Plaintiffs attempted to peacefully demonstrate at Sea World Adventure Park in San Diego and were kicked off the property and threatened with arrest. Sea World rents the land for its operations from the City of San Diego and the rent is calculated as a percentage of Sea World’s revenue. Sea World has a policy of forbidding all free speech activities. Plaintiffs have sued under the California and United States Constitution’s free speech laws.
The case is being heard in the Southern
District of California (federal court). In January 2009,
the plaintiffs and defendants completed briefing on their cross-motions
for summary judgment. The motions were being considered
by the Honorable Michael M. Anello.
Plaintiffs’ federal court jurisdiction
was based on 42 U.S.C. section 1983.1 Judge Anello ruled that
there was not sufficient evidence to demonstrate that SeaWorld
should be considered as a state actor and therefore Plaintiffs
could not succeed on their section 1983 claim. Since Plaintiffs’ case
is also, and separately (from section 1983), based on the California
State Constitution’s Liberty of Speech Clause, Judge Anello
addressed Plaintiffs’ California Constitutional claims
by ruling that the court was declining to exercise supplemental
jurisdiction over the California claim.
Plaintiffs have appealed Judge Anello’s ruling to the 9th Circuit Court
of Appeals. Plaintiffs/Appellants’ opening brief is due October 21, 2009.
Since Judge Anello declined to decide the central issue in this case, i.e., Plaintiffs’ right
(under the California Constitution) to peacefully demonstrate in front of SeaWorld,
Plaintiffs will continue to litigate this case until a court reaches a final
decision that addresses the issues raised.

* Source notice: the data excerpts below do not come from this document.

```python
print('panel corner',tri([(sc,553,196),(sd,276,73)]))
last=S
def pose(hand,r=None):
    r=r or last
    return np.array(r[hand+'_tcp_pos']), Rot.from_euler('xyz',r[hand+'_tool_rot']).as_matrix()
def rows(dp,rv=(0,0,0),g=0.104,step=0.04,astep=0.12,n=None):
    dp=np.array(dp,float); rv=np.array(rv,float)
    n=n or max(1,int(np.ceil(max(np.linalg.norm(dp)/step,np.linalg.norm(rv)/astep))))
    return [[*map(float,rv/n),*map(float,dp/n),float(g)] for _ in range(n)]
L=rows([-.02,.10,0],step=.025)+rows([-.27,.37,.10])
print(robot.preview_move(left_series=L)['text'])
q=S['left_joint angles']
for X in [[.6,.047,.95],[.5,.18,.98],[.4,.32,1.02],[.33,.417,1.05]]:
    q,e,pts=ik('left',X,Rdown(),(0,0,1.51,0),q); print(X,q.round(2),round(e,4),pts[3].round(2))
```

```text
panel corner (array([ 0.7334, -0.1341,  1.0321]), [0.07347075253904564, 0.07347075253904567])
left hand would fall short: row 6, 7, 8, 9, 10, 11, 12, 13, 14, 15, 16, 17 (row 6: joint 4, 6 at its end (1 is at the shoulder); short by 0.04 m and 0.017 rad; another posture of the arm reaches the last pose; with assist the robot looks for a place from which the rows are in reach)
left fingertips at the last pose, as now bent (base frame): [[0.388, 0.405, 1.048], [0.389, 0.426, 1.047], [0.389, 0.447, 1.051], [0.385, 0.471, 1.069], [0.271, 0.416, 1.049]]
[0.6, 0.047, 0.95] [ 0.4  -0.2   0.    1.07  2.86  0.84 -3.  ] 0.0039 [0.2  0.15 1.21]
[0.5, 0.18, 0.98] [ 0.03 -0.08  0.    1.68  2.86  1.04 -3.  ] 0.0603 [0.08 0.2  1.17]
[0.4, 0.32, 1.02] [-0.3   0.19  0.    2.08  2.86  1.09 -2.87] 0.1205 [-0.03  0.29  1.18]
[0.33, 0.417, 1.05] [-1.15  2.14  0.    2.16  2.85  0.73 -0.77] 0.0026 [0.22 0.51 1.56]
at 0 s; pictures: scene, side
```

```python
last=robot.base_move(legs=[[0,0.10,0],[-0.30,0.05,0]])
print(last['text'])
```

If this means filing a lawsuit in
California State Court after the 9th Circuit Court of Appeals reaches a decision,
then Plaintiffs will pursue that course.
FOOTNOTE
1. Section 1983 is entitled “Civil
action for deprivation of rights” and it states:
Every person who,
under color of any statute, ordinance, regulation, custom, or
usage, of any State or Territory or the District of Columbia,
subjects, or causes to be subjected, any citizen of the United
States or other person within the jurisdiction thereof to the
deprivation of any rights, privileges, or immunities secured
by the Constitution and laws, shall be liable to the party injured
in an action at law, suit in equity, or other proper proceeding
for redress, except that in any action brought against a judicial
officer for an act or omission taken in such officer's judicial
capacity, injunctive relief shall not be granted unless a declaratory
decree was violated or declaratory relief was unavailable. For
the purposes of this section, any Act of Congress applicable
exclusively to the District of Columbia shall be considered to
be a statute of the District of Columbia.